Maybe (I'm too lazy to check this out). But from what I remember only after GDPR those banners went viral in clumsy, annoying, not useful and frequently unnecessary implementations. Maybe it's because of hefty fines introduced in the context of GDPR.

My point is: Did it help fighting privacy issues? I don't think so. Did it harm? I do think so. Will it ever be somehow measured for its effectiveness and be taken back/changed to be more effective? I don't think so. So better get rid of it.

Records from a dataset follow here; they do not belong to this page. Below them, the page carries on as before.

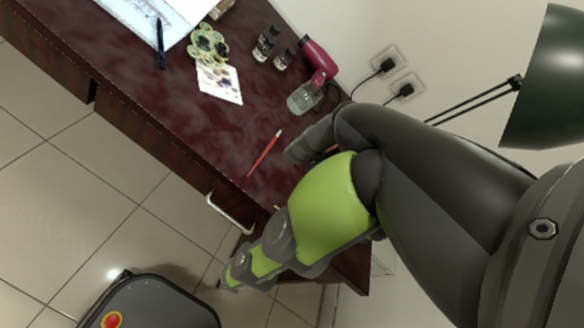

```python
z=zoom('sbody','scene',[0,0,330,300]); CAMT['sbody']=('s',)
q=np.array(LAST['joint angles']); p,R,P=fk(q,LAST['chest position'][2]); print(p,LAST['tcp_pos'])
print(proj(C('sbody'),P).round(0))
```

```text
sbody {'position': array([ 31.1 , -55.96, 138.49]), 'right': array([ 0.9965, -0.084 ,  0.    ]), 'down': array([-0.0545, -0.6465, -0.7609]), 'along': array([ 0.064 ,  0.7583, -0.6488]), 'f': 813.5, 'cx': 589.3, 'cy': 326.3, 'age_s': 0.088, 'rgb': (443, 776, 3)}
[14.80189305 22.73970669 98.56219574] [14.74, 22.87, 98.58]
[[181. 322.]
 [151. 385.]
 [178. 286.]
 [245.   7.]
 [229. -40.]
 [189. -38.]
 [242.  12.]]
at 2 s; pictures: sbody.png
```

I seem to recall that before the GDPR, cookie banners were basically a single "OK" button, annoying but at least usually floating near the bottom of the page. After GDPR. they became dark-patterned modal nests of unfathomable checkboxes and submenus.

I don't think it has made of jot of difference for privacy, but it sure has degraded the user experience of using the web.

> GDPR those banners went viral in clumsy, annoying, not useful and frequently unnecessary implementations. Maybe it's because of hefty fines introduced in the context of GDPR.

The problem is that not enough fines have been meted out. Had they been, we'd see less of the unuseful, annoying, unnecessary banners. Because they are this way on purpose: to make you "consent" to wholesale collection and trading of your data.

I was complaining about the cookies banners in 2009, but ok people tend to conflate the two but it is not fair to lash out to people saying they don't like X with a simple rebuff that the thing is actually called Y. China makes the hardware, America writes the software and the EU makes the regulation, is a very common critique of technical people in the tech sector who lack political and economical power compared to the value they create.